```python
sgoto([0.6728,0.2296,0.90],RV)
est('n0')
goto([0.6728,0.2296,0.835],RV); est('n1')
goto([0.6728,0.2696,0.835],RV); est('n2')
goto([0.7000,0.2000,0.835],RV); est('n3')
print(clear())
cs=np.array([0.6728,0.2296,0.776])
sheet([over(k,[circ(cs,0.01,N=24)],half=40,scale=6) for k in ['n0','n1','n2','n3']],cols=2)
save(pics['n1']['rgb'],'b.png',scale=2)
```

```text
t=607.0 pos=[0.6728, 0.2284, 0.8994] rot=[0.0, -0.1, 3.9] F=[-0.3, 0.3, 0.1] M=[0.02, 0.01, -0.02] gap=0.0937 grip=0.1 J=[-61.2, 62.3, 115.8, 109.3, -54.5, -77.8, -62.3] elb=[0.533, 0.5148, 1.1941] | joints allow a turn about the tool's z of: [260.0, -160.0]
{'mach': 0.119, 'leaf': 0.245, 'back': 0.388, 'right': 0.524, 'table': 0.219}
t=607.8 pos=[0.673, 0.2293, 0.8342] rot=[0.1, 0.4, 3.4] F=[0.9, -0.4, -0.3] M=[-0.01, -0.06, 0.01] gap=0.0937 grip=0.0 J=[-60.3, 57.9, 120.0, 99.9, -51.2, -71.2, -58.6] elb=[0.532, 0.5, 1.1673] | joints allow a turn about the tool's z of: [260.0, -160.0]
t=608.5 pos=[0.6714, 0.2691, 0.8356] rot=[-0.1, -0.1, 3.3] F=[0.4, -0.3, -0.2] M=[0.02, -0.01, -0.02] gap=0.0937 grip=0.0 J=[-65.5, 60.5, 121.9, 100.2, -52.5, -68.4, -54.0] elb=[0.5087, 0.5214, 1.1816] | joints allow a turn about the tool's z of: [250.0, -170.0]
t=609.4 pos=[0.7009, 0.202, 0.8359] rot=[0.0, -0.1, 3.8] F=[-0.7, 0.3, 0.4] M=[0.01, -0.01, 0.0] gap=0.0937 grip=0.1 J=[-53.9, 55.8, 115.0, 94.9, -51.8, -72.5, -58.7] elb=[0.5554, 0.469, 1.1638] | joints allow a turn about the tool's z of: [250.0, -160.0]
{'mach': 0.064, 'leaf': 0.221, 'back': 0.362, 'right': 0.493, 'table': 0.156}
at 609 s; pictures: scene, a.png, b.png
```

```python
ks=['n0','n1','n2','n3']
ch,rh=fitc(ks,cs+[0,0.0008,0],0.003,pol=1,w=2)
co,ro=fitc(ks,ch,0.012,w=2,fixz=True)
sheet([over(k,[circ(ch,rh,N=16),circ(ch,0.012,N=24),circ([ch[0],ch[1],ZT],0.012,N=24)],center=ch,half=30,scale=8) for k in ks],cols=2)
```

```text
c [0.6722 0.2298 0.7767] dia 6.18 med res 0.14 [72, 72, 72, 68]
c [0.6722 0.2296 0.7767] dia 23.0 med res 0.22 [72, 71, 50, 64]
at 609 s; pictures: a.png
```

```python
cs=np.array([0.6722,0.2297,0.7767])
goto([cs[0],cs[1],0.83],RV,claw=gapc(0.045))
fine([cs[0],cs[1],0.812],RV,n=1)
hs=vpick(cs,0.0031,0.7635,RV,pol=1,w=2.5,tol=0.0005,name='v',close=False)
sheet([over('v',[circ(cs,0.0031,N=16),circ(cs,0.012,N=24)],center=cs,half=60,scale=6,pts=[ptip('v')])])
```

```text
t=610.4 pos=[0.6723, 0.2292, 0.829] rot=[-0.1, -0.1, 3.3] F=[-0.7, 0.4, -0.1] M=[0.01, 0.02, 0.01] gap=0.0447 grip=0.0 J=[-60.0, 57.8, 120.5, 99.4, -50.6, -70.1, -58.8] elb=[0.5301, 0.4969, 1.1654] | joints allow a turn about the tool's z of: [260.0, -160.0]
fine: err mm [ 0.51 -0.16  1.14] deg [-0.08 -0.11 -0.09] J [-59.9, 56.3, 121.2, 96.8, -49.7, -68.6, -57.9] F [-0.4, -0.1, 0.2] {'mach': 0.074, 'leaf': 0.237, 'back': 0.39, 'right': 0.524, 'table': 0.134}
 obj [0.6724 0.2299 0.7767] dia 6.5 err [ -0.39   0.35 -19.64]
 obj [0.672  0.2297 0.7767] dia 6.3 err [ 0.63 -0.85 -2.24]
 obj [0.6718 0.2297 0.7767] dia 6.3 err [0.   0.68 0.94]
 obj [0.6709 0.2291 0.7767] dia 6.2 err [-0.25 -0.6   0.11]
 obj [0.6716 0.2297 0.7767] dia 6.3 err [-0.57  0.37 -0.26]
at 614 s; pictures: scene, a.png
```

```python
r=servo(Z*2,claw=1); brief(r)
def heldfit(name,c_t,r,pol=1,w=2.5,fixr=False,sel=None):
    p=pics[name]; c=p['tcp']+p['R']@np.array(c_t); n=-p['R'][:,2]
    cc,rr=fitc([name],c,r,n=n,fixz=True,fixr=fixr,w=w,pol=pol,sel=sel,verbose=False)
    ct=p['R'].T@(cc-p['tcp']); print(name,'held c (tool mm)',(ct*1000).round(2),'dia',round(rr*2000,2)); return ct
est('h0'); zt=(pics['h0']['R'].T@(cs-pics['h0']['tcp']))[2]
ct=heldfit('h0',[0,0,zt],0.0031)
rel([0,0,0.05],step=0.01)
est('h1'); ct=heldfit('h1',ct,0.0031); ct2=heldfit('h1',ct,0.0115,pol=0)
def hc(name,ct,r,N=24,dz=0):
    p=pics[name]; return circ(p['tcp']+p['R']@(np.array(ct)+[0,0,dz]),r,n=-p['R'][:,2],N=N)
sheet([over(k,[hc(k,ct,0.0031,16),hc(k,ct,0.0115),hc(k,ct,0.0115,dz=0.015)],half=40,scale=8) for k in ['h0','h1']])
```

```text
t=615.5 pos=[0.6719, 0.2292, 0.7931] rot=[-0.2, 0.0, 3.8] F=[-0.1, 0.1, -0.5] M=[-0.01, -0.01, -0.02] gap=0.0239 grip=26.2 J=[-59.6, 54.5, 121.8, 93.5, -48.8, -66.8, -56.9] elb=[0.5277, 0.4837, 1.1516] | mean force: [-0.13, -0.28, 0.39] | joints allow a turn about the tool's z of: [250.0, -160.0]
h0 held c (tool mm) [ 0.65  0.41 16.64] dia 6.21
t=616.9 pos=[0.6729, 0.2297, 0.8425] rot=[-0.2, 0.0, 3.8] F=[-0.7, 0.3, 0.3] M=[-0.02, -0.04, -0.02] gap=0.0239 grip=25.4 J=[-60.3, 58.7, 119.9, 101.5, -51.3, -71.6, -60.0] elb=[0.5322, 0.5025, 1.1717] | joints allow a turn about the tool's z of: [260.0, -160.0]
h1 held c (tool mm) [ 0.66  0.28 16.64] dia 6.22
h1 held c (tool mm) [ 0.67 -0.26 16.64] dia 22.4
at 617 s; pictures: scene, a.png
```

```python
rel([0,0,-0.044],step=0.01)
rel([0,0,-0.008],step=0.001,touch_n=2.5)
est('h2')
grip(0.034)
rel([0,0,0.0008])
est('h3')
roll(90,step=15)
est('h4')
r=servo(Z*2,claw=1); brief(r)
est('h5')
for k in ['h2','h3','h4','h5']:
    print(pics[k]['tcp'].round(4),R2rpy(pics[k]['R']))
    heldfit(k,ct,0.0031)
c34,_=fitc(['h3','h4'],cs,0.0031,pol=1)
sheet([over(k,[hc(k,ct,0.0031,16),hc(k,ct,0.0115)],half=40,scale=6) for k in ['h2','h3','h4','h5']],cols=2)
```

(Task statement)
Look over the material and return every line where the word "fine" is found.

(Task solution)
fine([cs[0],cs[1],0.812],RV,n=1)
fine: err mm [ 0.51 -0.16  1.14] deg [-0.08 -0.11 -0.09] J [-59.9, 56.3, 121.2, 96.8, -49.7, -68.6, -57.9] F [-0.4, -0.1, 0.2] {'mach': 0.074, 'leaf': 0.237, 'back': 0.39, 'right': 0.524, 'table': 0.134}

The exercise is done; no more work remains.